The dynamics of phase slip centers in a 1D model of superconducting wire was created based on the set of time-dependent Ginzburg-Landau equations (TDGL). The General Form PDE interface of COMSOL Multiphysics® simulation software was used. TDGL has successfully applied to this problem decades ago and most recently, the visibility of solutions has been enhanced by engaging the power of COMSOL Multiphysics®. The feature which distinguishes the current report here is that, for the first time, the set of TDGL equations for superconductors with finite gap was used in full. The terms relevant to the presence of finite gap were included not only into the equation for the wave function of the condensate, but also into the equation for the current in the form of interference terms.

The performed thorough study of the solutions of these non-linear equations required extensive searches for multiple solutions at certain values of given parameters. We found it extremely helpful using the built-in capability of COMSOL Multiphysics® which could be operated in tandem with MATLAB®. By developing the MATLAB® code, we were able to automate findings of the relevant solutions. We obtained "branching" and "anti-branching" of these solutions at certain parameters of the problem. These properties are directly relevant to experimental results obtained with these objects.
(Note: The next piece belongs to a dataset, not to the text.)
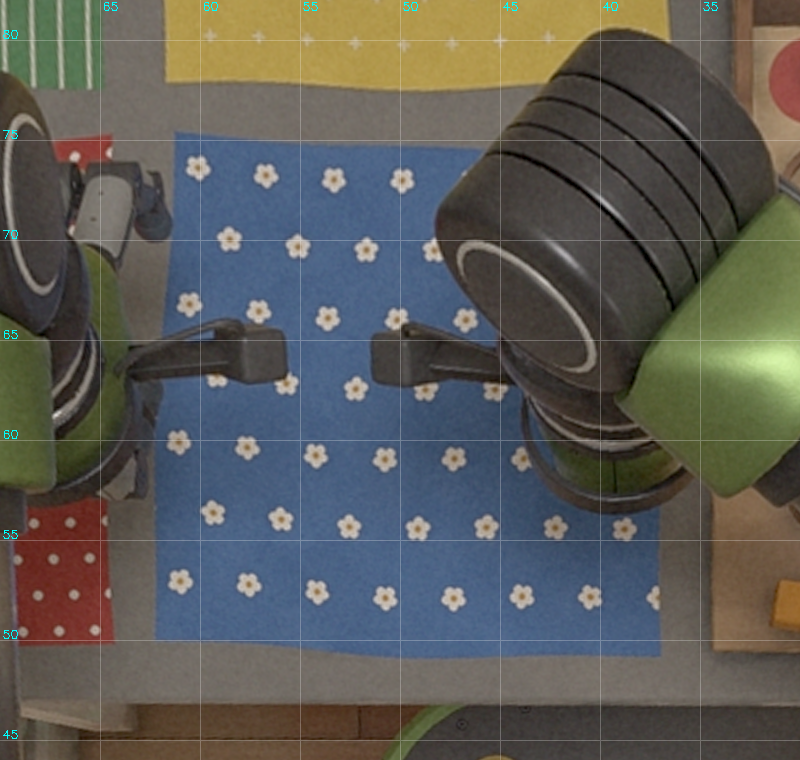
Evolution of phase-slip centers takes place in picosecond time-scale, which can be very hard to visualize in practice. The ability of COMSOL Multiphysics® to generate animation provides unique opportunities to trace details of the microscopic evolution of various observables (such as the Cooper-pair density, superfluid and normal velocities, etc.). The most interesting cases and the most characteristic features will be demonstrated at the presentation as movies. We are grateful to G. Melkonyan for helpful discussions, and J. Tollaksen for encouraging our TDGL modeling. This work was supported in part by ONR Grants N00014-16-1-2269, N00014-17-1-2972, N00014-18-1-2636, and N00014-1901-2265.